In the present study, although decreased T-AOC and increased MDA levels were observed in both AlCl3-infected groups treated with S. boulardii or enriched S. boulardii, these changes were not as large as those of the AlCl3-infected group.
As compared to the Al-infected group in both S. boulardii and enriched S. boulardii treatment groups, MDA and T-AOC levels significantly decreased and increased, respectively. However, these changes were more significant in the S. boulardii treatment group. It seems that S. boulardii and selenium synergistically declined oxidative stress levels due to their antioxidant functions, but their impact was not strong enough to thoroughly overcome the induction of oxidative stress caused by Al toxicity.

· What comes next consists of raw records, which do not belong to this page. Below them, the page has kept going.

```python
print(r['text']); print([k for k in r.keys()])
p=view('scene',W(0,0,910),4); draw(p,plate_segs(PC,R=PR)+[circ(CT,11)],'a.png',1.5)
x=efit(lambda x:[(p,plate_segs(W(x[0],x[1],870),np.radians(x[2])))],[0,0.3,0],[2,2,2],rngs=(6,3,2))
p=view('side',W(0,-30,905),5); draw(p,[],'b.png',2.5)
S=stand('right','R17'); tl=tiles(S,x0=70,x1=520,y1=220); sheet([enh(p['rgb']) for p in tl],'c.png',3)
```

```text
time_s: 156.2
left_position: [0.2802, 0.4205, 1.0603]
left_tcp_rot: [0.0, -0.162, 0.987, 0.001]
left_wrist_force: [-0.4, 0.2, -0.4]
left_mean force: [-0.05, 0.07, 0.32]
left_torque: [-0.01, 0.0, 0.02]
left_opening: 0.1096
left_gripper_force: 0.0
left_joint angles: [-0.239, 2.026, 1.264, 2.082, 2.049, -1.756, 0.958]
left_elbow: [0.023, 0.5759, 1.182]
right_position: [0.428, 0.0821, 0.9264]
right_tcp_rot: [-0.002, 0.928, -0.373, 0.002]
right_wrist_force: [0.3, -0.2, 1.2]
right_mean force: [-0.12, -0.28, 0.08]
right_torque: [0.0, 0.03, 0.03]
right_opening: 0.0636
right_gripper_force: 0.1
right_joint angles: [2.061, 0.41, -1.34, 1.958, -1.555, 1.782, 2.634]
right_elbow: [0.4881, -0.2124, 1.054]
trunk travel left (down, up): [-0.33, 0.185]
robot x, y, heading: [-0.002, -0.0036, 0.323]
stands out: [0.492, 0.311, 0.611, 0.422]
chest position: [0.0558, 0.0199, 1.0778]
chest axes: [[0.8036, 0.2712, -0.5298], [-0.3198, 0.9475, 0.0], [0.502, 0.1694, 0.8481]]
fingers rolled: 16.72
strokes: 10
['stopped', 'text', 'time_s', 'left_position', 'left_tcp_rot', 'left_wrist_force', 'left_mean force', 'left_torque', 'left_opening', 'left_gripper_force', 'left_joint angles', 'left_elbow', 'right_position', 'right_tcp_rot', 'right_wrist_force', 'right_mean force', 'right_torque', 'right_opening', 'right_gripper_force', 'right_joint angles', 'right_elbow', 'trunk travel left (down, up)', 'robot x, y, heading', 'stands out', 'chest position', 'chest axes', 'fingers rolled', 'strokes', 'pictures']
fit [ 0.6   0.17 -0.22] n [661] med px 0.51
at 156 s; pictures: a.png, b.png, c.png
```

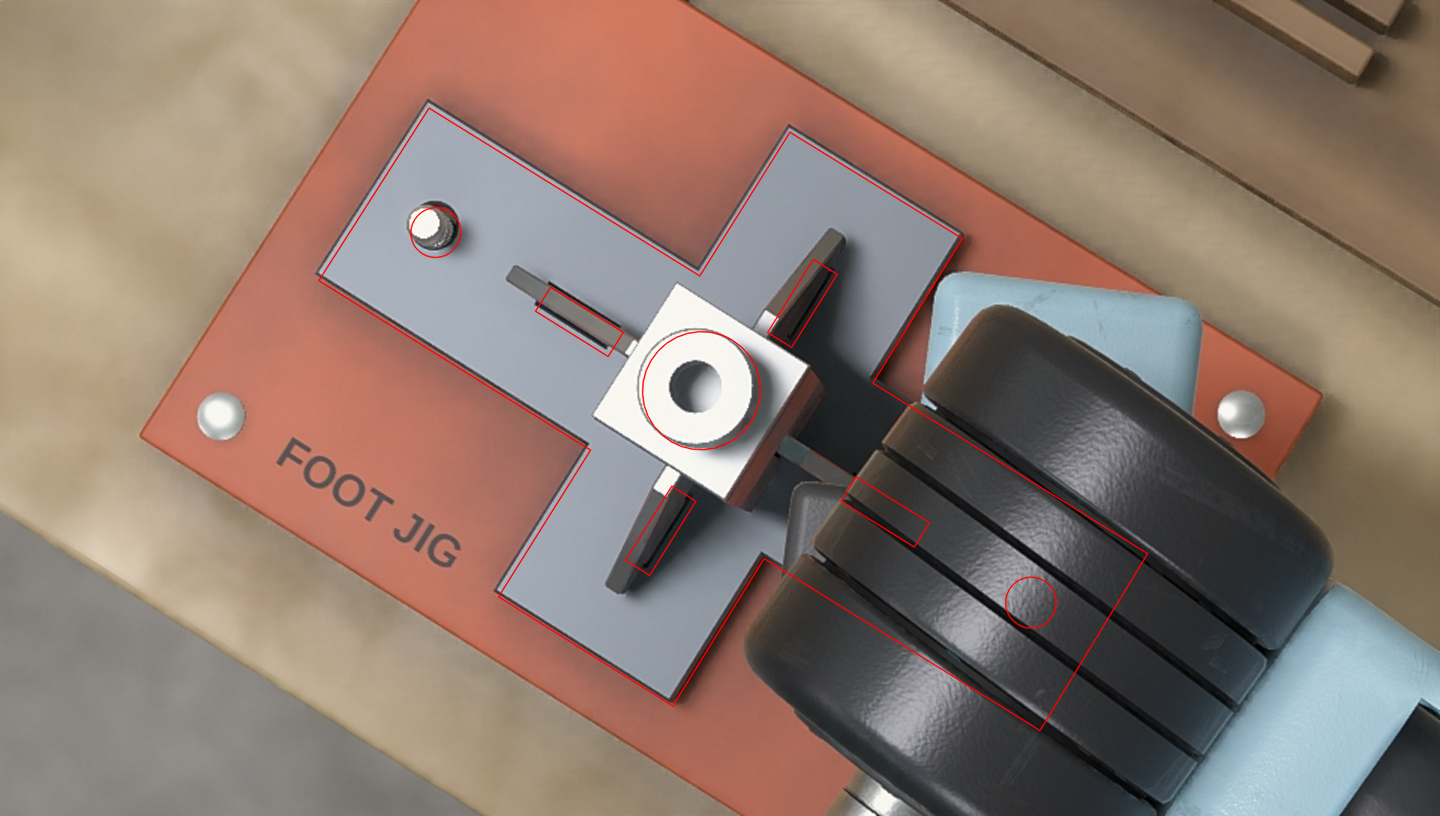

Probiotics are able to scavenge free oxygen radicals, remove metal ions, inhibit oxidant compounds and prevent their production (
12). Yu and colleagues reported that the antioxidant properties of probiotics, including
Lactobacillus plantarum, could reduce oxidative stress caused by Al and thereby reduce its toxicity (
1). In another study, by inhibiting oxidative stress through reducing free oxygen radicals and lipid peroxidation, Se supplements led to the reduction of kidney damage in rats which had been exposed to gentamicin (
43). Ghorbel and colleagues reported in their study that Se supplements were not only able to reduce oxidative stress levels by restoring the antioxidant status in AlCl
3-exposed mice, but they were also effective in the prevention of liver damage because of their antioxidant properties (
19). In a similar study, El-Demerdash observed reduced levels of free radicals and cholesterol in addition to increased amounts of glutathione-S-transferase and total protein after taking selenium supplements in order to deal with Al toxicity (
51).
Studies on the positive effects of Se-enriched probiotics as compared to probiotics alone are limited; but according to facts, both probiotic and selenium have antioxidant properties. It seems that a combination of these two factors had synergic effects on dealing with Al toxicity as compared to the consumption of probiotics alone. This was also proved in a comparative study by Shi and colleagues who showed that using organic Se supplements (yeast enriched with Se) in the diet of pregnant
Taihang black goats had been more effective on their antioxidant status, hormonal secretions, and hematobiochemical parameters than consuming its mineral supplements (
52).
According to conducted research, Se-enriched yeast possesses characteristics similar to those of selenomethionine which is essential for the body, but is not made by the body and must be supplied in dietary sources (
53,
54). So, Se-enriched yeast can be used as a precursor for the synthesis of selenoproteins that are antioxidant enzymes and prevent cellular damages caused by the activities of free radicals (
55).
4.1. Conclusions
Obtained results in this study indicated that due to its antioxidant properties and potential intestinal iron absorptions, S. boulardii prevents the decline of serum iron concentrations and oxidative stress induction caused by Al toxicity to some extent. Since Se is an essential element for the proper function of some antioxidant enzymes, using it with this probiotic may have had synergistic effects on the results. However, more studies, including increased treatment durations, doses, and analysis of other oxidative and anti-oxidative factors are needed to confirm the results.